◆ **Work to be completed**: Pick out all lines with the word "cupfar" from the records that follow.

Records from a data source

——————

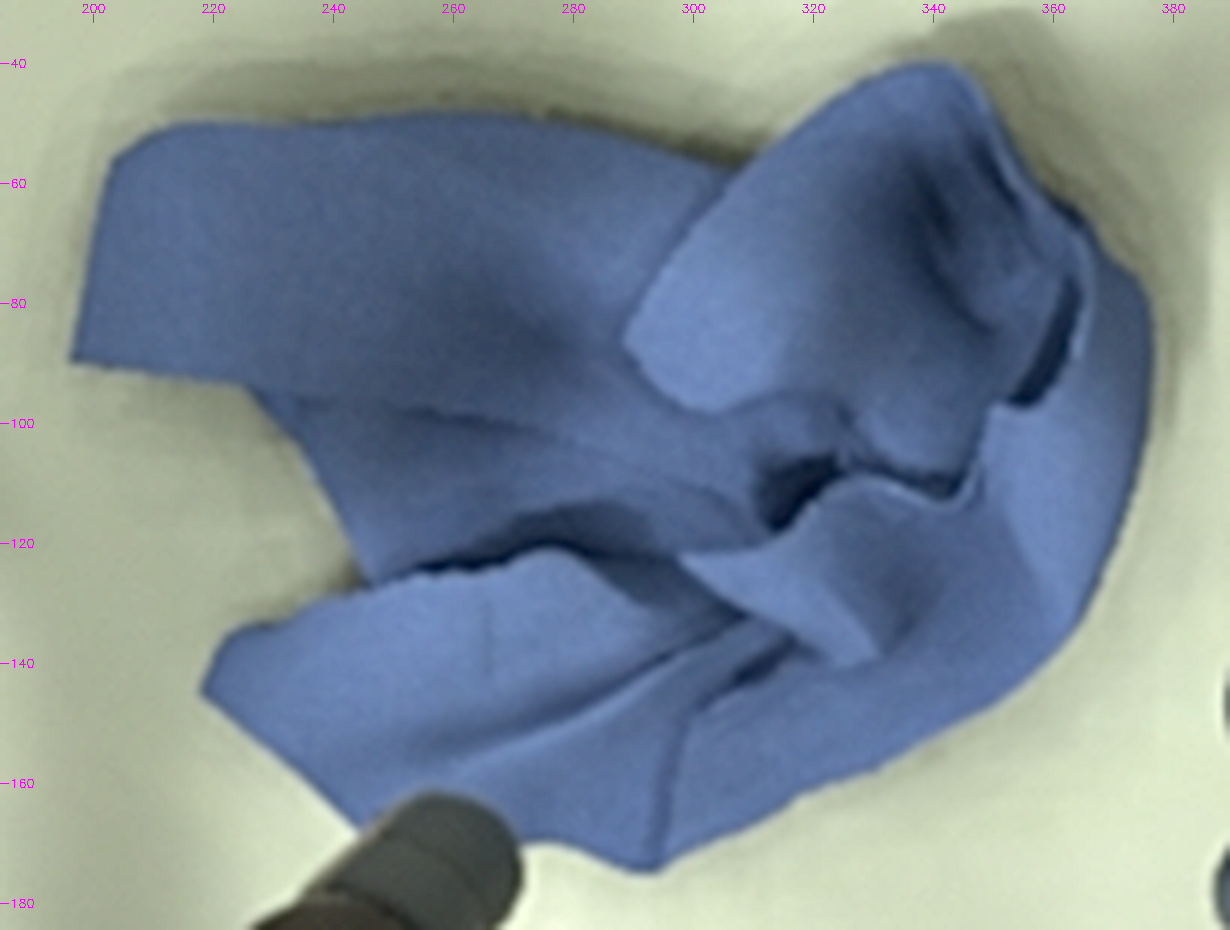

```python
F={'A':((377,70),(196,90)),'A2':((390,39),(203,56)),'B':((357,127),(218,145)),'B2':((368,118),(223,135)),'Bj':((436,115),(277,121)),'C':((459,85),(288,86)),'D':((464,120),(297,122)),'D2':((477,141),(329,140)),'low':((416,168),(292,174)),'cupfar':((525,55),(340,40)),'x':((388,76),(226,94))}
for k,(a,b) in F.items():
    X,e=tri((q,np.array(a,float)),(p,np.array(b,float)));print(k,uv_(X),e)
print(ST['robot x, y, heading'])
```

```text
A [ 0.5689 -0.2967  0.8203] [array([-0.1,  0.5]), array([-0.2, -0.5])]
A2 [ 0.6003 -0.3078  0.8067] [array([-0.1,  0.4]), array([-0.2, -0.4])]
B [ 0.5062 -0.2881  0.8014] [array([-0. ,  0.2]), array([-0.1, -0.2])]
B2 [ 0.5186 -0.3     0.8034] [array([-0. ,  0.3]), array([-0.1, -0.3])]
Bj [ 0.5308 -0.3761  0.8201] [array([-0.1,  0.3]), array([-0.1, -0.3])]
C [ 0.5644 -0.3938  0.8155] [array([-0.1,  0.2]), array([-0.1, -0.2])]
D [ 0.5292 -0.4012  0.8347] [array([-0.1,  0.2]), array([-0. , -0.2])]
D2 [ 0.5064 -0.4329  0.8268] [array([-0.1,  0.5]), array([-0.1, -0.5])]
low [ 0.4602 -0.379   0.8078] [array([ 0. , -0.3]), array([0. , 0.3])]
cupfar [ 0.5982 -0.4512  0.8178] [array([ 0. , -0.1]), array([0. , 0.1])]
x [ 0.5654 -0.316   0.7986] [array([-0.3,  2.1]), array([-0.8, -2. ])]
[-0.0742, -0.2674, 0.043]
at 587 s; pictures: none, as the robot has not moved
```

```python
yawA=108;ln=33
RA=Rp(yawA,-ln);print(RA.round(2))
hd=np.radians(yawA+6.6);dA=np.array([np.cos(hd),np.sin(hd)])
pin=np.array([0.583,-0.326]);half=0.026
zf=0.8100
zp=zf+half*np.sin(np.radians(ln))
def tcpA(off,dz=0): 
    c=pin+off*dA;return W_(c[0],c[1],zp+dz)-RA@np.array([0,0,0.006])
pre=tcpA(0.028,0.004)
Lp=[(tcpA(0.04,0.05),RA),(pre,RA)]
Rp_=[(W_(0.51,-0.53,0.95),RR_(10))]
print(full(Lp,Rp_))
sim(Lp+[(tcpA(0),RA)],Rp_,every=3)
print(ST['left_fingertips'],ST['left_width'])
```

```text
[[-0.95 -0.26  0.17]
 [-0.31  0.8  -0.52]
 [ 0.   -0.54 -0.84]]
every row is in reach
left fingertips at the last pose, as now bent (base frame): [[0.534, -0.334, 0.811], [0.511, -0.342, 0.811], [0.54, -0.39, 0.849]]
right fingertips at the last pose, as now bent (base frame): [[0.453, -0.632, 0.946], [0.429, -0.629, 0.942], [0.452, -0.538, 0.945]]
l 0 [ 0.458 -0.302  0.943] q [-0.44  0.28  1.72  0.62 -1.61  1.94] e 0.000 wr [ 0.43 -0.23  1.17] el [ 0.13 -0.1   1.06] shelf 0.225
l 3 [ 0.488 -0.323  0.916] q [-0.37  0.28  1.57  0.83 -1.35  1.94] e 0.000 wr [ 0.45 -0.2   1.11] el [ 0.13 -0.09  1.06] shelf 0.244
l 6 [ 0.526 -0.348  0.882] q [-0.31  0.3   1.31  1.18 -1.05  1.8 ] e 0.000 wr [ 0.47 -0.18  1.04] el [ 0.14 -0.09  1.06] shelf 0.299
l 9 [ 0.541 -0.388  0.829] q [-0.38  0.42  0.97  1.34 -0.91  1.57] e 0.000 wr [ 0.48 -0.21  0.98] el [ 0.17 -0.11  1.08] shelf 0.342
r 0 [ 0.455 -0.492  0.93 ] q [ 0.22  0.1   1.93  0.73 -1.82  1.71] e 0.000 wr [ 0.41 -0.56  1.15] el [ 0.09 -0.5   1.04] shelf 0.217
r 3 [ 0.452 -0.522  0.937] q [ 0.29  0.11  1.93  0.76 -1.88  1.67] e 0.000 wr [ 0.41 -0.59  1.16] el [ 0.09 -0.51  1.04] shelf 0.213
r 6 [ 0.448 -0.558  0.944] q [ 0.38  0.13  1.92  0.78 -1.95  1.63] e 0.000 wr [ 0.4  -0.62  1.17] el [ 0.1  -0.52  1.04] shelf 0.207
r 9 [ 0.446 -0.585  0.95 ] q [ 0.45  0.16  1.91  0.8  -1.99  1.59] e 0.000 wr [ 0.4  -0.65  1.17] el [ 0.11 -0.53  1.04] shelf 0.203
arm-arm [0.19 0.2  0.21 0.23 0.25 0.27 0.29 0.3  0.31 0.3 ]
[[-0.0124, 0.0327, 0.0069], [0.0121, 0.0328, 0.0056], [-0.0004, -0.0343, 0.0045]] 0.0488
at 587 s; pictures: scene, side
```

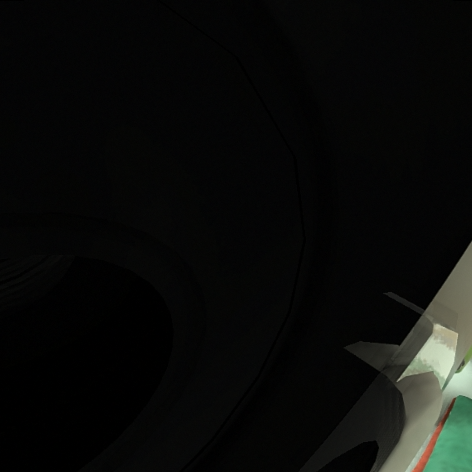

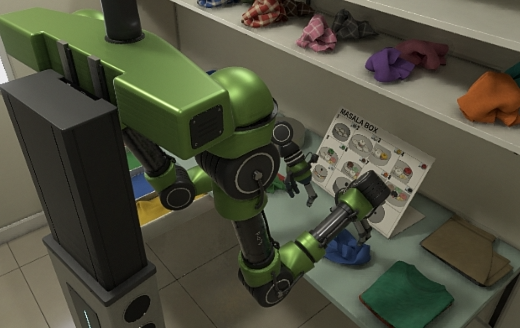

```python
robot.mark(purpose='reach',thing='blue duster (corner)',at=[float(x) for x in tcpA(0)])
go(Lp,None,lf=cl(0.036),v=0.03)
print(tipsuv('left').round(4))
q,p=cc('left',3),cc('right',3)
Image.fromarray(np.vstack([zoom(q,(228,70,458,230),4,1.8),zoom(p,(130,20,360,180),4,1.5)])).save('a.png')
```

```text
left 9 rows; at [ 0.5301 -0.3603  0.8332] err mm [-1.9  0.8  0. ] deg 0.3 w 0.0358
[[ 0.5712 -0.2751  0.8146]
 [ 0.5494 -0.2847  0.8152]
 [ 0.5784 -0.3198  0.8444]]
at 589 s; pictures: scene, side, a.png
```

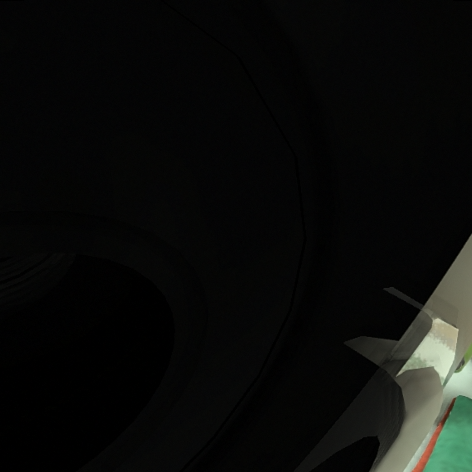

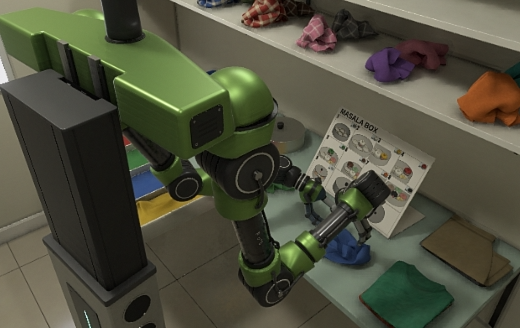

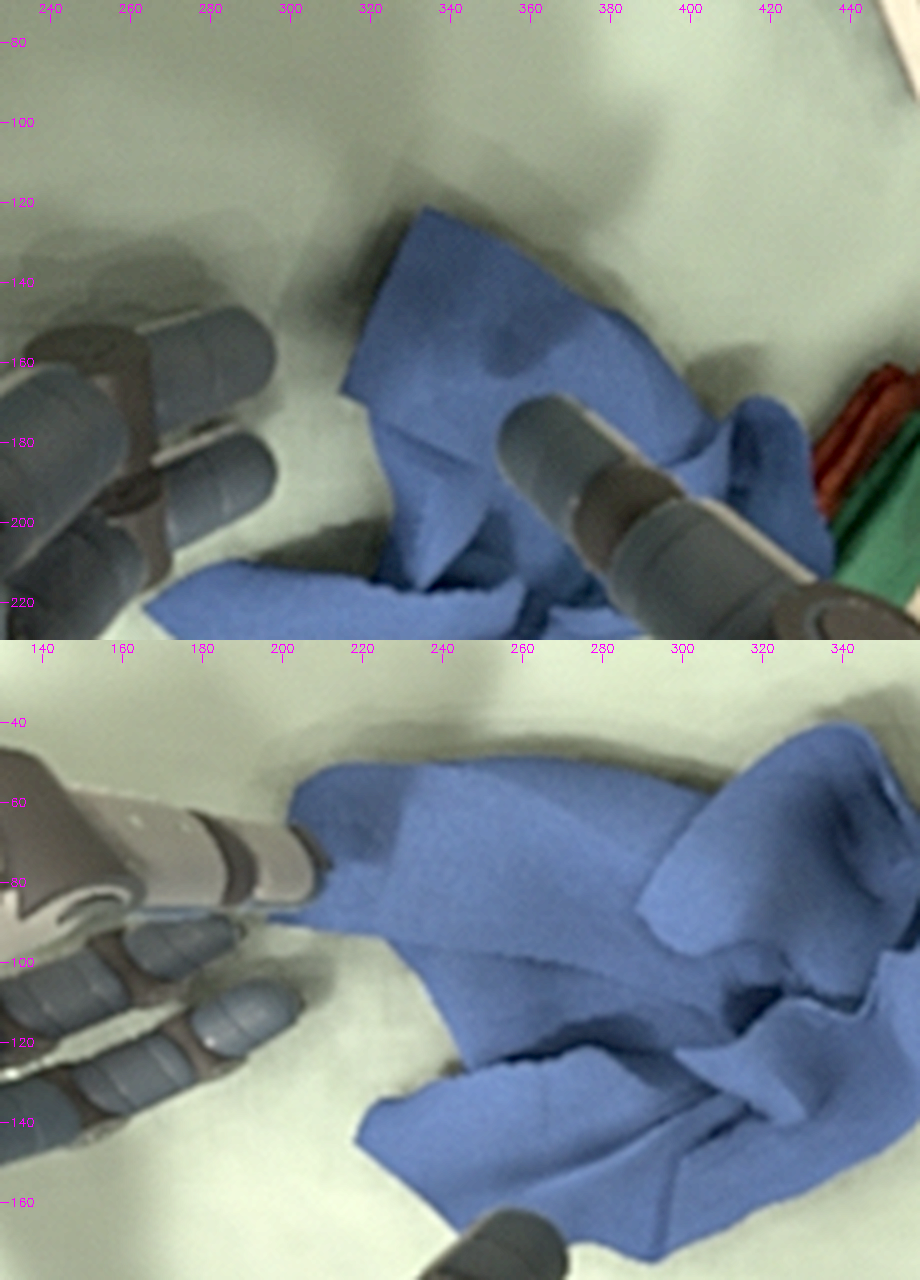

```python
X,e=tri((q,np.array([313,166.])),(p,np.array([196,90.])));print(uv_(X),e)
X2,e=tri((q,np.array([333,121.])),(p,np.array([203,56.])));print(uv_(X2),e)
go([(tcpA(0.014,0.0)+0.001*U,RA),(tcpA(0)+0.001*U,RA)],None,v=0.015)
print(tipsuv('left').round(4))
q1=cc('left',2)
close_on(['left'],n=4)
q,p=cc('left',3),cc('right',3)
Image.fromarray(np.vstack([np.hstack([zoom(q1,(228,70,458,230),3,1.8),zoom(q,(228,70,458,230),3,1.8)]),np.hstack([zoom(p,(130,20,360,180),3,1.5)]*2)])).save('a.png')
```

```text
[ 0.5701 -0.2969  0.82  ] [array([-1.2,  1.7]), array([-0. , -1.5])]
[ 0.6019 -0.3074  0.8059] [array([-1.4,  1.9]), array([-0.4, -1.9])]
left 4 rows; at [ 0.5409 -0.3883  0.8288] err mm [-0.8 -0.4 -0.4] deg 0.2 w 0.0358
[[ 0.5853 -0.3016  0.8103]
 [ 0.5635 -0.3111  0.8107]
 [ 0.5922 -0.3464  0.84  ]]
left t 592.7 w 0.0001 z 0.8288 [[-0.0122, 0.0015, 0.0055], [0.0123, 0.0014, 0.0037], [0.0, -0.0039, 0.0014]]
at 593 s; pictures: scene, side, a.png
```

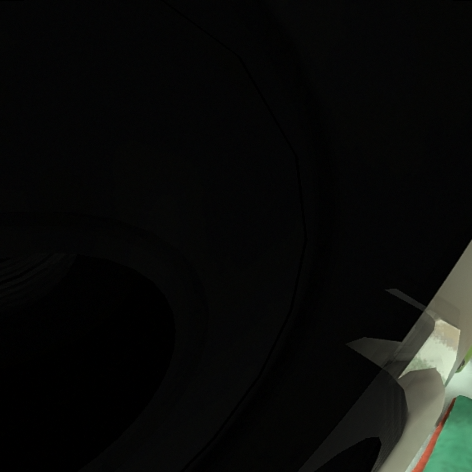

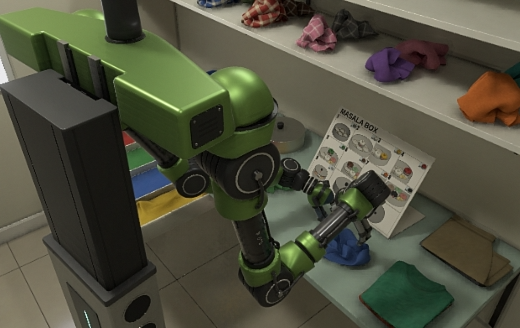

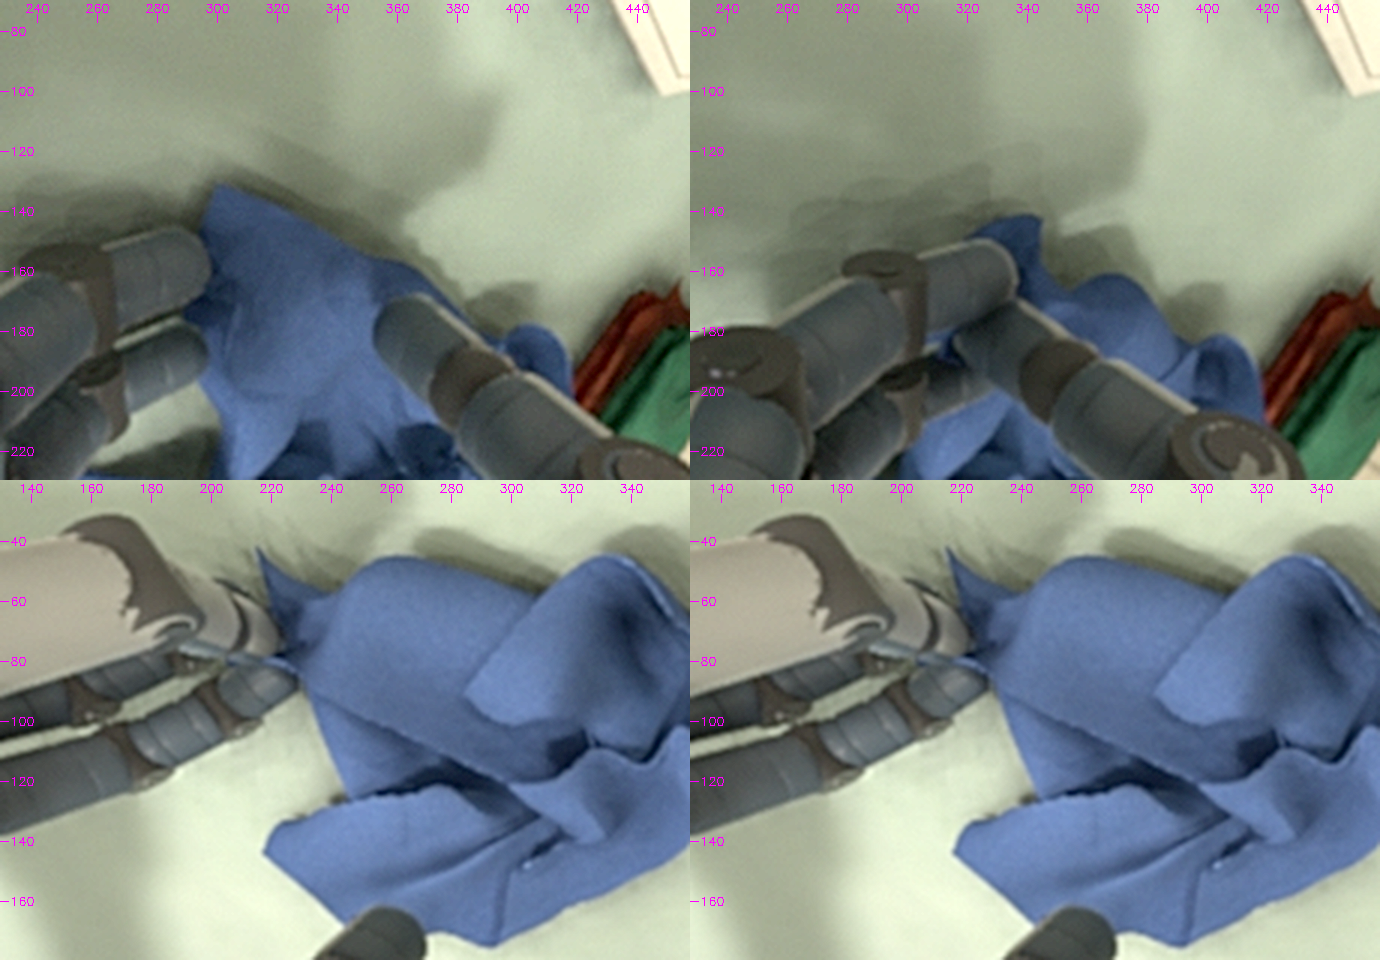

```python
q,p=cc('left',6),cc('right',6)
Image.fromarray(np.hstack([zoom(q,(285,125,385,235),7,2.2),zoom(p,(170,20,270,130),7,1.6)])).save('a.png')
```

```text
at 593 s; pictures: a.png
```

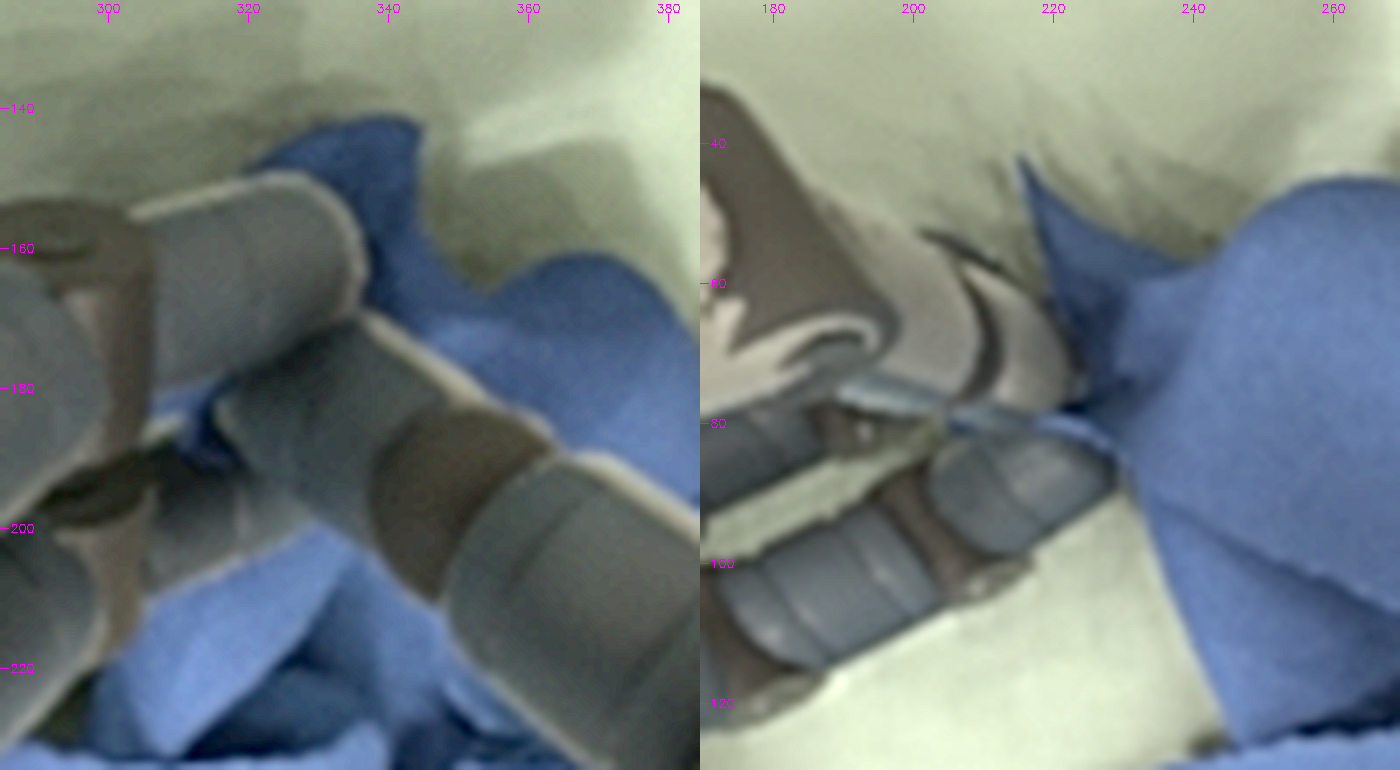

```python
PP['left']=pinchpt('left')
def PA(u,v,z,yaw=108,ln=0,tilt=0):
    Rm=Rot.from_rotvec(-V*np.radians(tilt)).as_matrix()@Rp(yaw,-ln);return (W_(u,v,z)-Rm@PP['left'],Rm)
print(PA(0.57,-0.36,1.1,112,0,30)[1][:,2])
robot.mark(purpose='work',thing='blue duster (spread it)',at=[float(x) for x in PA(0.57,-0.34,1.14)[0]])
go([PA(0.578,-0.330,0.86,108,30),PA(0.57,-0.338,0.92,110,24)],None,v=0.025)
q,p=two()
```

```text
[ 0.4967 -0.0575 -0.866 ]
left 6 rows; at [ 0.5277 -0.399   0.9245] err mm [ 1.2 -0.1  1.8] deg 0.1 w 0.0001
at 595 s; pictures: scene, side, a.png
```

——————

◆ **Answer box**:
F={'A':((377,70),(196,90)),'A2':((390,39),(203,56)),'B':((357,127),(218,145)),'B2':((368,118),(223,135)),'Bj':((436,115),(277,121)),'C':((459,85),(288,86)),'D':((464,120),(297,122)),'D2':((477,141),(329,140)),'low':((416,168),(292,174)),'cupfar':((525,55),(340,40)),'x':((388,76),(226,94))}
cupfar [ 0.5982 -0.4512  0.8178] [array([ 0. , -0.1]), array([0. , 0.1])]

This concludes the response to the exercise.